10 Tips for Managing Age-related Sleep Problems

Lack of sleep as we get older can lead to falls, reduced immunity and increased risk of chronic disease. Here’s how you can sleep better or know when it’s time to see a doctor.

by NEA Member Benefits

In today’s 24/7-world, sleep is a hot commodity—no matter what your age. Older adults are especially vulnerable to a sleep deficit as medications, sleep patterns and physical and emotional ailments converge to make restful slumber more difficult to achieve. Yet, according to the National Institute on Aging, seniors need the same amount of sleep as all adults—about 7-9 hours each night.

“There’s a general notion that seniors need less sleep,” says Richard Shane, Ph.D., behavioral sleep specialist in Boulder, Colorado, and founder of Sleep Easily (as of December 2018, a new version is pending). “That’s not true. While research shows seniors do get less sleep, it’s not because they need less.”

Instead, studies on the sleep habits of older Americans show seniors take longer to fall asleep, spend fewer hours in deep, rapid eye movement (REM) sleep and wake more frequently during the night.
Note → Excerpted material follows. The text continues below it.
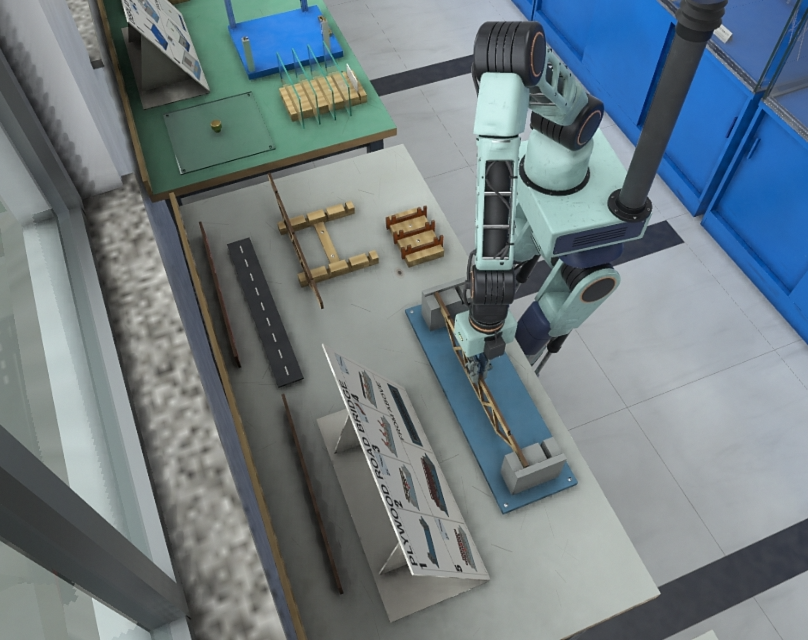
What’s worse, when seniors wake in the middle of the night, they often have trouble falling back to sleep, so they end up sleep-deprived.

While that may not be a problem when you’re teaching in your 20s, lack of sleep during your golden years not only makes you grumpy and irritable, it can also lead to falls, reduced immunity and increased risk of chronic disease. The good news: Cycling into sound sleeping patterns doesn’t have to be difficult. The following tips can help you achieve more restorative slumber, particularly as you approach retirement age.


  • Stick to a schedule. Your body functions best when you maintain the same sleep and wake times—even on weekends. So, if you typically wake up at 7 a.m., keep the same schedule 7 days a week. Try to maintain your usual meal times, too, so your body falls into a predictable pattern.
  • Establish a bedtime routine. Instead of engaging in difficult conversations or solving academic riddles before bed, turn to soothing activities like taking a warm bath, meditating or reading.
  • Get moving. People who are more physically active sleep more soundly. Just don’t work out close to bedtime. Exercise spikes your body temperature and it takes about 6 hours for it to drop again. And since a cooler body temperature is associated with sleep onset, it’s best to exercise before 3 p.m.
  • Let in the light. Stepping into the sunlight first thing in the morning (or natural light if it’s cloudy) signals your body’s natural clock that it’s time to wake up. Shane suggests getting out into the sunlight for at least 15 minutes each day, even if it’s not early in the morning!
  • De-stress. You don’t have to count sheep to fall asleep. Stress reduction techniques, such as mindful meditation and deep breathing, can also help your body and mind wind down.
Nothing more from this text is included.